On the Problem of Finding Optimal Harmonic Periods

Abstract

Harmonic periods have wide applicability in industrial realtime systems. Rate monotonic (RM) is able to schedule task sets with harmonic periods up to 100% utilization. Also, if there is no release jitter and execution time variation, RM and EDF generate the same schedule for each instance of a task. This property decreases the jitters which happen during sampling and actuation of the tasks, and hence, it increases the quality of service in control systems. In this paper, we consider the problem of optimal period assignment where the periods are constrained to be harmonic. First, we assume that an interval is determined a priori for each task from which its period can be selected. The goal is to assign a (harmonic) period to each task such that the total system utilization is maximized while the task set remains feasible.
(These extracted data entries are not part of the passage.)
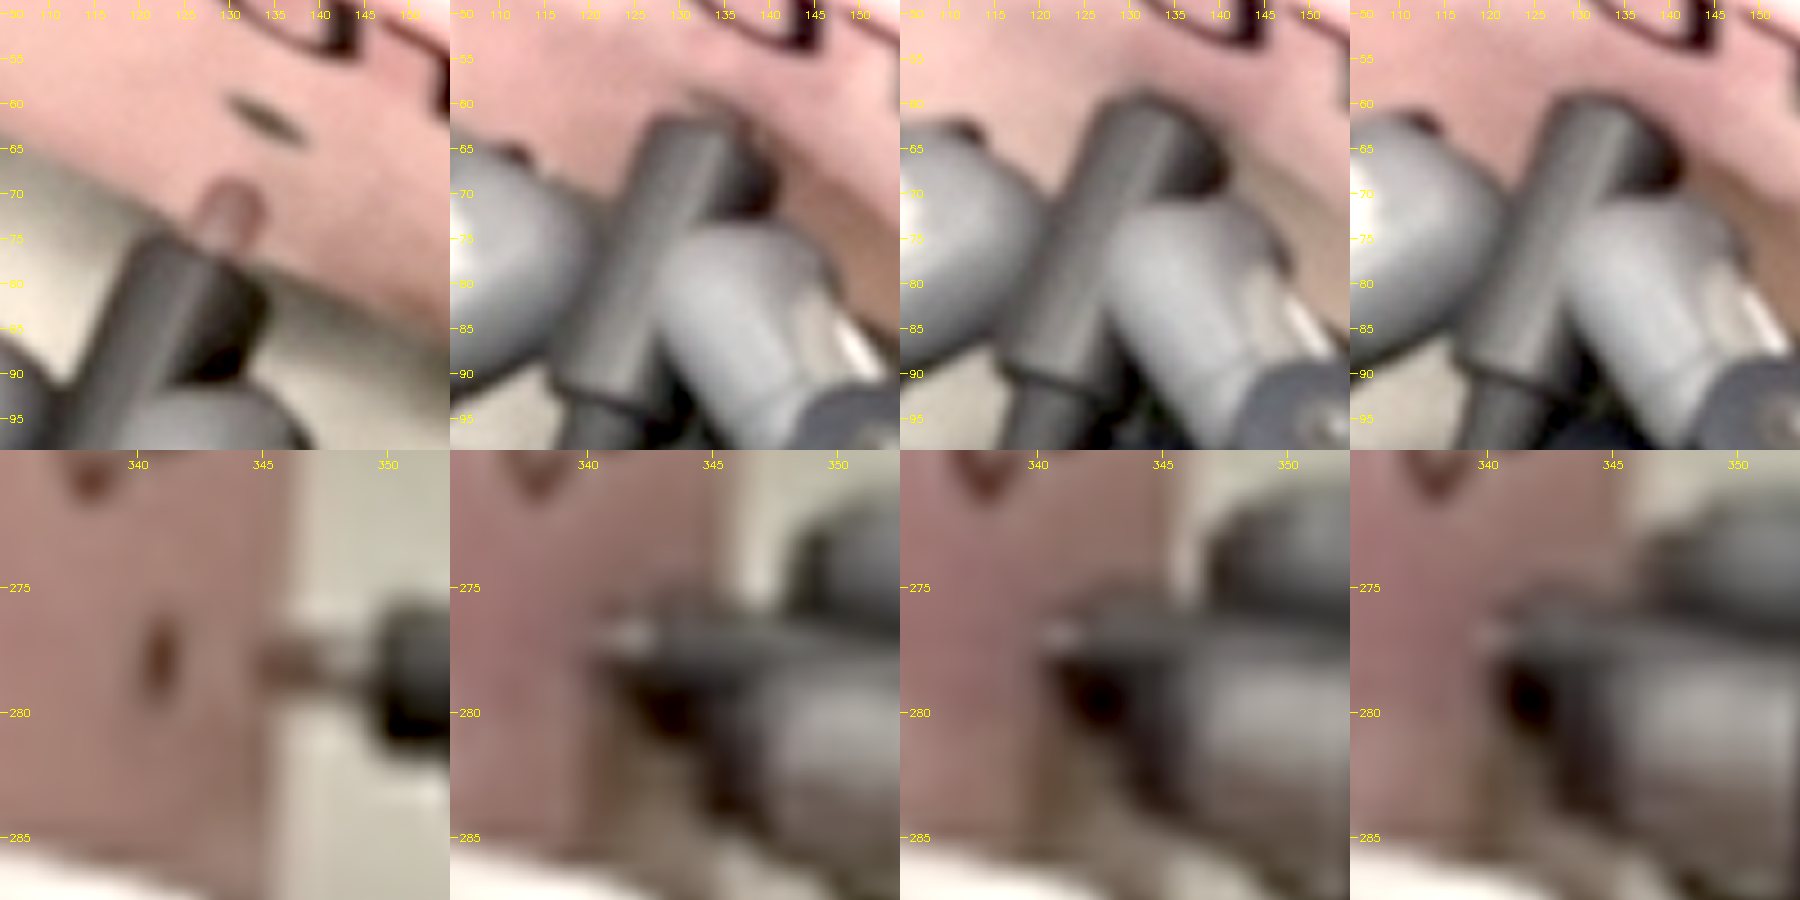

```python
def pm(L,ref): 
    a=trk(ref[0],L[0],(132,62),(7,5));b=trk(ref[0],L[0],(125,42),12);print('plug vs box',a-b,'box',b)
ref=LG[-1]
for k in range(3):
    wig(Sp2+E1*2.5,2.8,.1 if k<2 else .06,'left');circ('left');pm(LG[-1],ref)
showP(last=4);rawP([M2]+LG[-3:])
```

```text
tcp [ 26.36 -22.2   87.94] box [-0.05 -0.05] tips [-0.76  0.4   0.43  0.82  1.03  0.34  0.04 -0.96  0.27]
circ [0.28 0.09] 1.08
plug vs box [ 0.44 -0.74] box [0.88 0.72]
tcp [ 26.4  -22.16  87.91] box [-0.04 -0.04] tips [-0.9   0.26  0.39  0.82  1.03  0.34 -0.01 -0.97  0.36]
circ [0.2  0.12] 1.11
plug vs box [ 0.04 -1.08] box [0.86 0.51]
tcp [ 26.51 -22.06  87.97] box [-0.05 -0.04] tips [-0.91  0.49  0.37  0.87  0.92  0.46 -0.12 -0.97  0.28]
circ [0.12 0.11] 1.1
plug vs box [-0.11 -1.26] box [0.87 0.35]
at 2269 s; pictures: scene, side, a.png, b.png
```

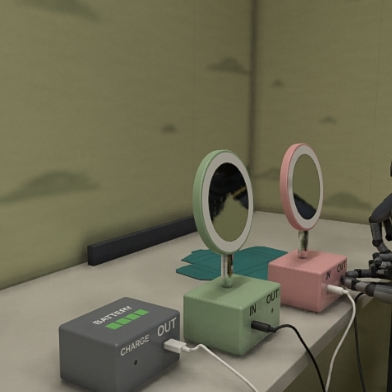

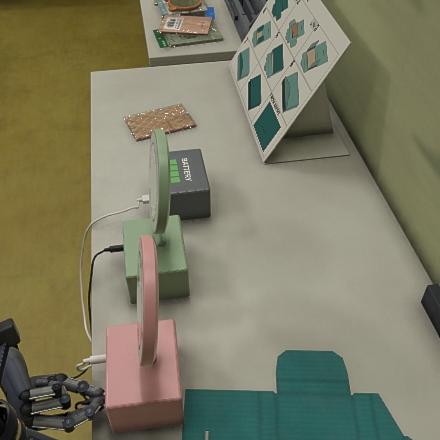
We show that this problem is (at least) weakly NP-hard. This is shown by reducing the NP-complete number partitioning problem to the mentioned harmonic period assignment problem. Afterwards, we consider a variant of the problem in which the periods are not restricted to a special interval and the objective is to minimize the total weighted sum of the periods with the same feasibility constraint. We present two approximation algorithms for the second problem and show that the maximum error of these algorithms is bounded by a factor of 2. Our evaluations show that, on the average, results of the approximation algorithms are very close to an optimal solution.